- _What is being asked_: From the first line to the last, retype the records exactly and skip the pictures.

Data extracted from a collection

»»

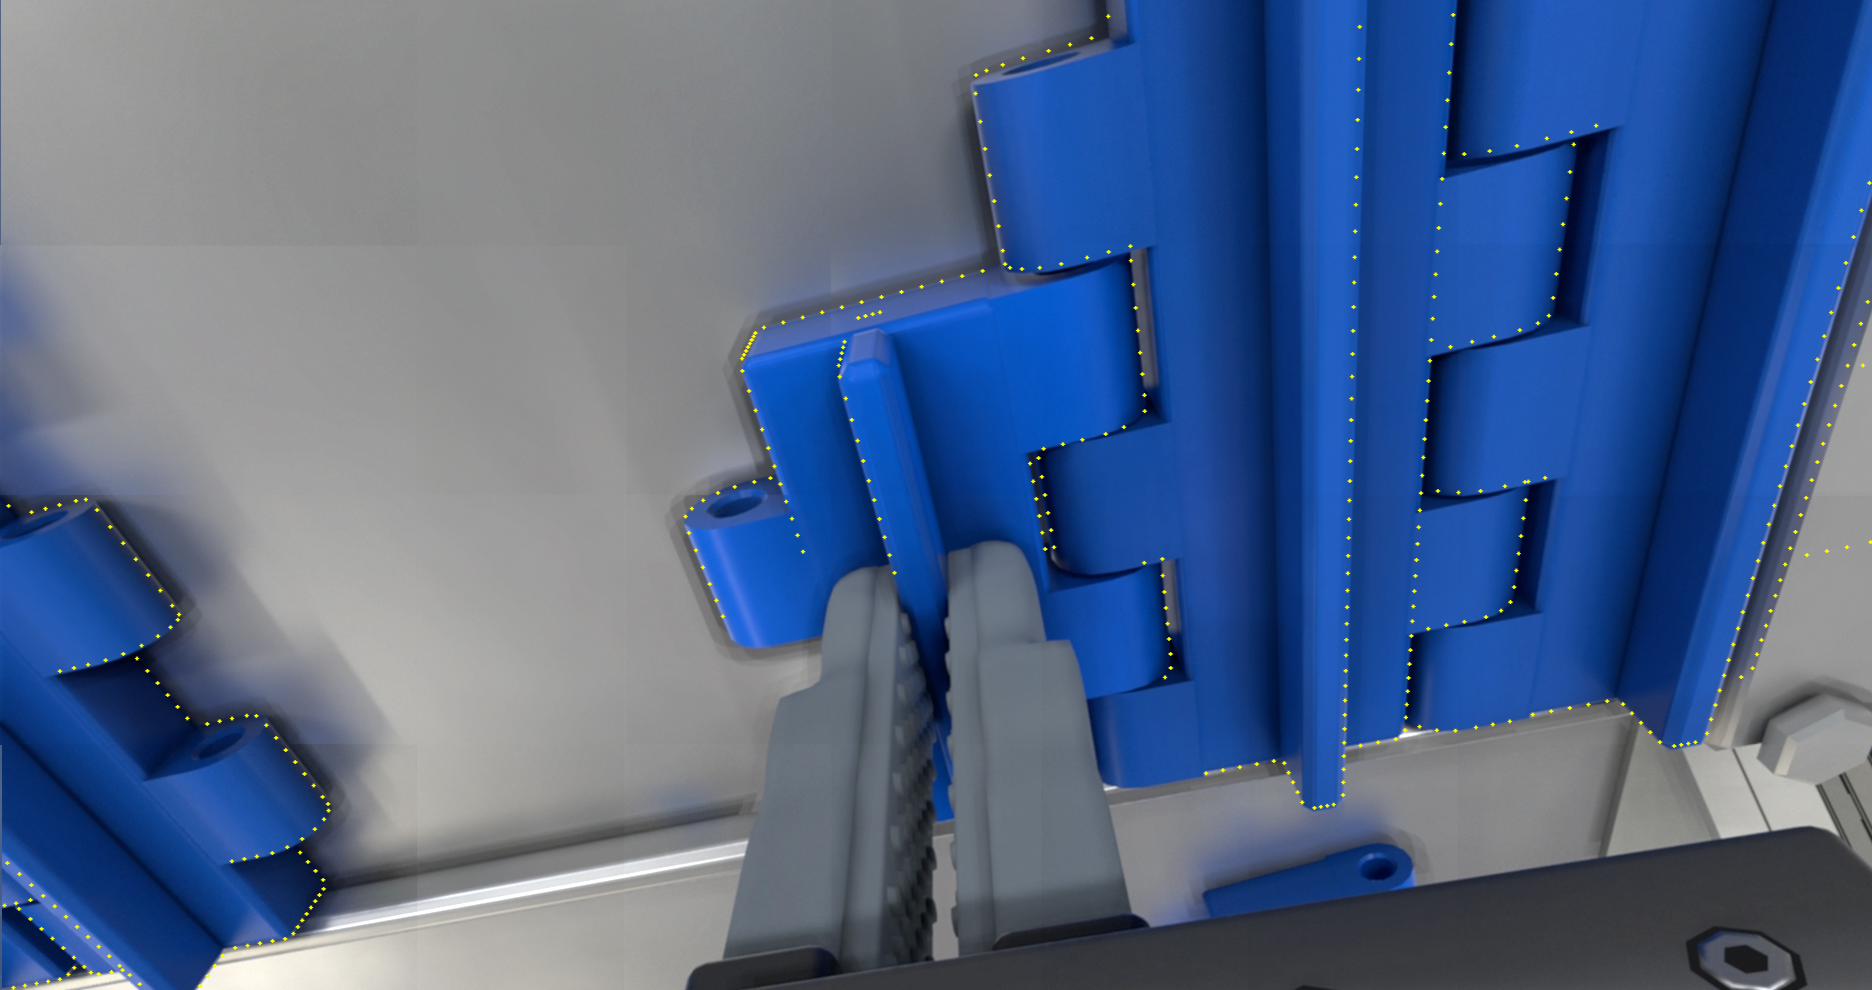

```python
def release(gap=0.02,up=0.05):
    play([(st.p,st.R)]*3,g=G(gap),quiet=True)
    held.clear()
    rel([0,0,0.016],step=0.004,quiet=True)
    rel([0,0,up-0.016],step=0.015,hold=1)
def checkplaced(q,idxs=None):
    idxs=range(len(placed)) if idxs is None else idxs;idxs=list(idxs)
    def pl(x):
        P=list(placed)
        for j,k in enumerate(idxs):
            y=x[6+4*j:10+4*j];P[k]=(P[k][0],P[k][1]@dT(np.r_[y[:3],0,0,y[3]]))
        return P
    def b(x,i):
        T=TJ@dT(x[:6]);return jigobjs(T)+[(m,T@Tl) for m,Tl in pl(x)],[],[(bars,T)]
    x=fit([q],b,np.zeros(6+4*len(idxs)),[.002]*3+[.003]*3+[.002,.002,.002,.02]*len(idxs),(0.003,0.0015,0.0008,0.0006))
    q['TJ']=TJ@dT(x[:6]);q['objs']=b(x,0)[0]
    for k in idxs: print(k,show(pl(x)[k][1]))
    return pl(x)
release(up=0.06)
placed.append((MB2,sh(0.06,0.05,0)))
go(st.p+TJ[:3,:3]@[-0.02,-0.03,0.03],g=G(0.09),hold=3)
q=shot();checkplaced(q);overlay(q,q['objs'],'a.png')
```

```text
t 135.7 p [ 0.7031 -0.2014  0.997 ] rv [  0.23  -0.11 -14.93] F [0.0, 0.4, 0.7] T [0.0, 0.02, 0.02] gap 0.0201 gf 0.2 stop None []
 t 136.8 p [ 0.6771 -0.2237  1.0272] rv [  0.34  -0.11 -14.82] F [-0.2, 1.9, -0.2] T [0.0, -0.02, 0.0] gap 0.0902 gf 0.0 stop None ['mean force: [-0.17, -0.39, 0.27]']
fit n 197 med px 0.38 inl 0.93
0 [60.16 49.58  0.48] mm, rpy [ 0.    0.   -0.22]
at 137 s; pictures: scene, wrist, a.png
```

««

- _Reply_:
```python
def release(gap=0.02,up=0.05):
    play([(st.p,st.R)]*3,g=G(gap),quiet=True)
    held.clear()
    rel([0,0,0.016],step=0.004,quiet=True)
    rel([0,0,up-0.016],step=0.015,hold=1)
def checkplaced(q,idxs=None):
    idxs=range(len(placed)) if idxs is None else idxs;idxs=list(idxs)
    def pl(x):
        P=list(placed)
        for j,k in enumerate(idxs):
            y=x[6+4*j:10+4*j];P[k]=(P[k][0],P[k][1]@dT(np.r_[y[:3],0,0,y[3]]))
        return P
    def b(x,i):
        T=TJ@dT(x[:6]);return jigobjs(T)+[(m,T@Tl) for m,Tl in pl(x)],[],[(bars,T)]
    x=fit([q],b,np.zeros(6+4*len(idxs)),[.002]*3+[.003]*3+[.002,.002,.002,.02]*len(idxs),(0.003,0.0015,0.0008,0.0006))
    q['TJ']=TJ@dT(x[:6]);q['objs']=b(x,0)[0]
    for k in idxs: print(k,show(pl(x)[k][1]))
    return pl(x)
release(up=0.06)
placed.append((MB2,sh(0.06,0.05,0)))
go(st.p+TJ[:3,:3]@[-0.02,-0.03,0.03],g=G(0.09),hold=3)
q=shot();checkplaced(q);overlay(q,q['objs'],'a.png')
```

```text
t 135.7 p [ 0.7031 -0.2014  0.997 ] rv [  0.23  -0.11 -14.93] F [0.0, 0.4, 0.7] T [0.0, 0.02, 0.02] gap 0.0201 gf 0.2 stop None []
 t 136.8 p [ 0.6771 -0.2237  1.0272] rv [  0.34  -0.11 -14.82] F [-0.2, 1.9, -0.2] T [0.0, -0.02, 0.0] gap 0.0902 gf 0.0 stop None ['mean force: [-0.17, -0.39, 0.27]']
fit n 197 med px 0.38 inl 0.93
0 [60.16 49.58  0.48] mm, rpy [ 0.    0.   -0.22]
at 137 s; pictures: scene, wrist, a.png
```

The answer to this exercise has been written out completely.